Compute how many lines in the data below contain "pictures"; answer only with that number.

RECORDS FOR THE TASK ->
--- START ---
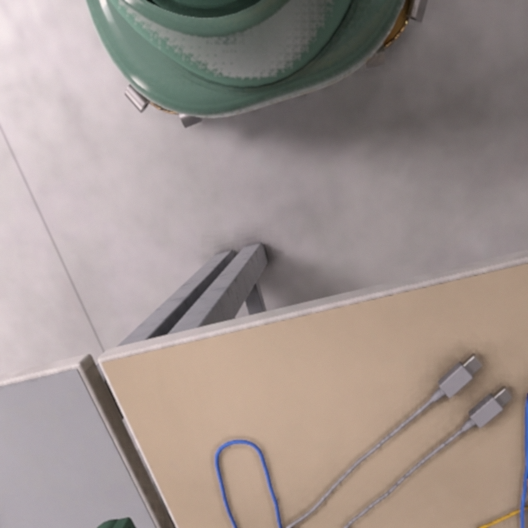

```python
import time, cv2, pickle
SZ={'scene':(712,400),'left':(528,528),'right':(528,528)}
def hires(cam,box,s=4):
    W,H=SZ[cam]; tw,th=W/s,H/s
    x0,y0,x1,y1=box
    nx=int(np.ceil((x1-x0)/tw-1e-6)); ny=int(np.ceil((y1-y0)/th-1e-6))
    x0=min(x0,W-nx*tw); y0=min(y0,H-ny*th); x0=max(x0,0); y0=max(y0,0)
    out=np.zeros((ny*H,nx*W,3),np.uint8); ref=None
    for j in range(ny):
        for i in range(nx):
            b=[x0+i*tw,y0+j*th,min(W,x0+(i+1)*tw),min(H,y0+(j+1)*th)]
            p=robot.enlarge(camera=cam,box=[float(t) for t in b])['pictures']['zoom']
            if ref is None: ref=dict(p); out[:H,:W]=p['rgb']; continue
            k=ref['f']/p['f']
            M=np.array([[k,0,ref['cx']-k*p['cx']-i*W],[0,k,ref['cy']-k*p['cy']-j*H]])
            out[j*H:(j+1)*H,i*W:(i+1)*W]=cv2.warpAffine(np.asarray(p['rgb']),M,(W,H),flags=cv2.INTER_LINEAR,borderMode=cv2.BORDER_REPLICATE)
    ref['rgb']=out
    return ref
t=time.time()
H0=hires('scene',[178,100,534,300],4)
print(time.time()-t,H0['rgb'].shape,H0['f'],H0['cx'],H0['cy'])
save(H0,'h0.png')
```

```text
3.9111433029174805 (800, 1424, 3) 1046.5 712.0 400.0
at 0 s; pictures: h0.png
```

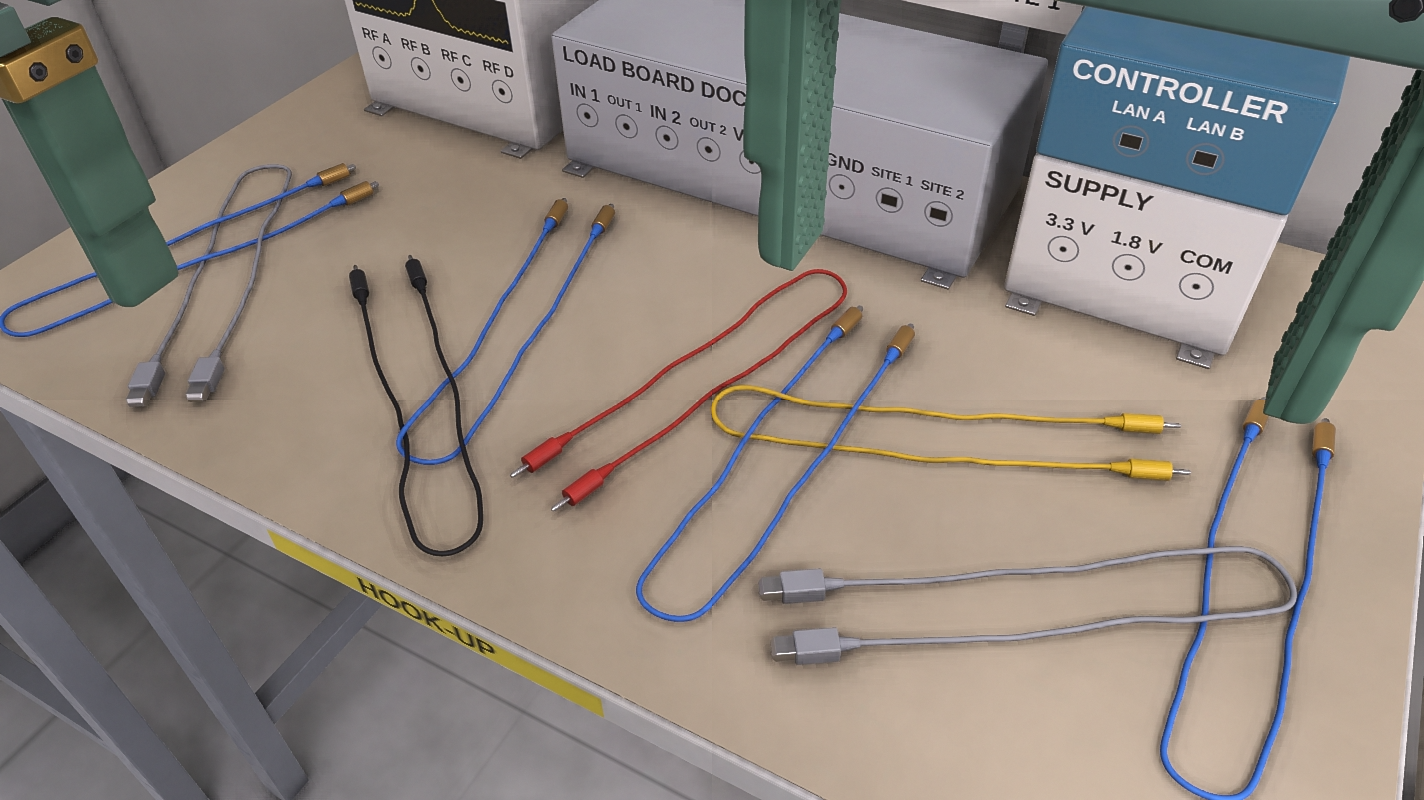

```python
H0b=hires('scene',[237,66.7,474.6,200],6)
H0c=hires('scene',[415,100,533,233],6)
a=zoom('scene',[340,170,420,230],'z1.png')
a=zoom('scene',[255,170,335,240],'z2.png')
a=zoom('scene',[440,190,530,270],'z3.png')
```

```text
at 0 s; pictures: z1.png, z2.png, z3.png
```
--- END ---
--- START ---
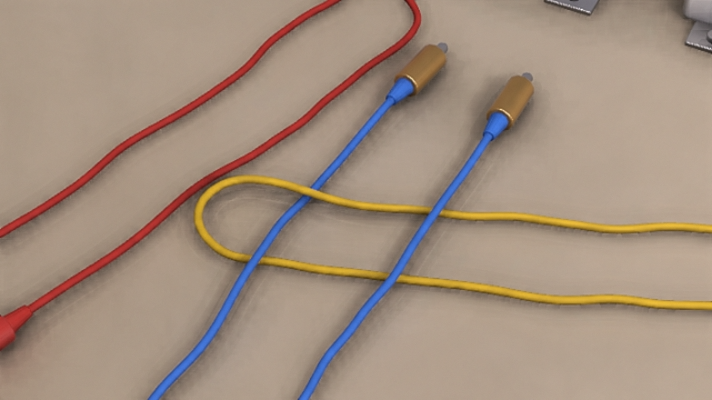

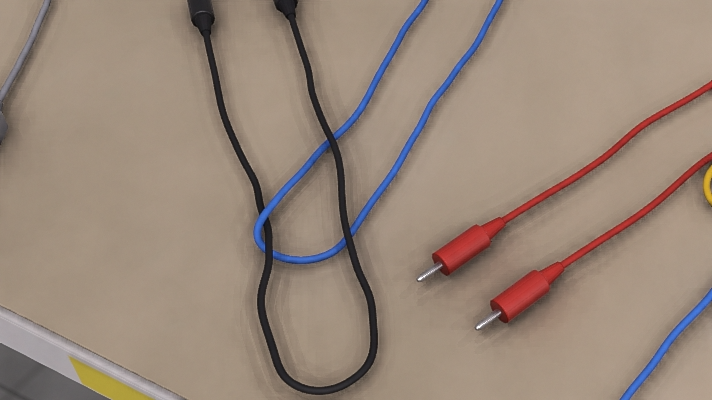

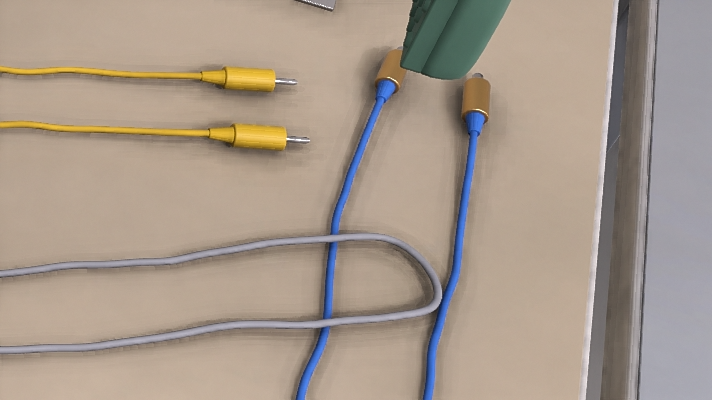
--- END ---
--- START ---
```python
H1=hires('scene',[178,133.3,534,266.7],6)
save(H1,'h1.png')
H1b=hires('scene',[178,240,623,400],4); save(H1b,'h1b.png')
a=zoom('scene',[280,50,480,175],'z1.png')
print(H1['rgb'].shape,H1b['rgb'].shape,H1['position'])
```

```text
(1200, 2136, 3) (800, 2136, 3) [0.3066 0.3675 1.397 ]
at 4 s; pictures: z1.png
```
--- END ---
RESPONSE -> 4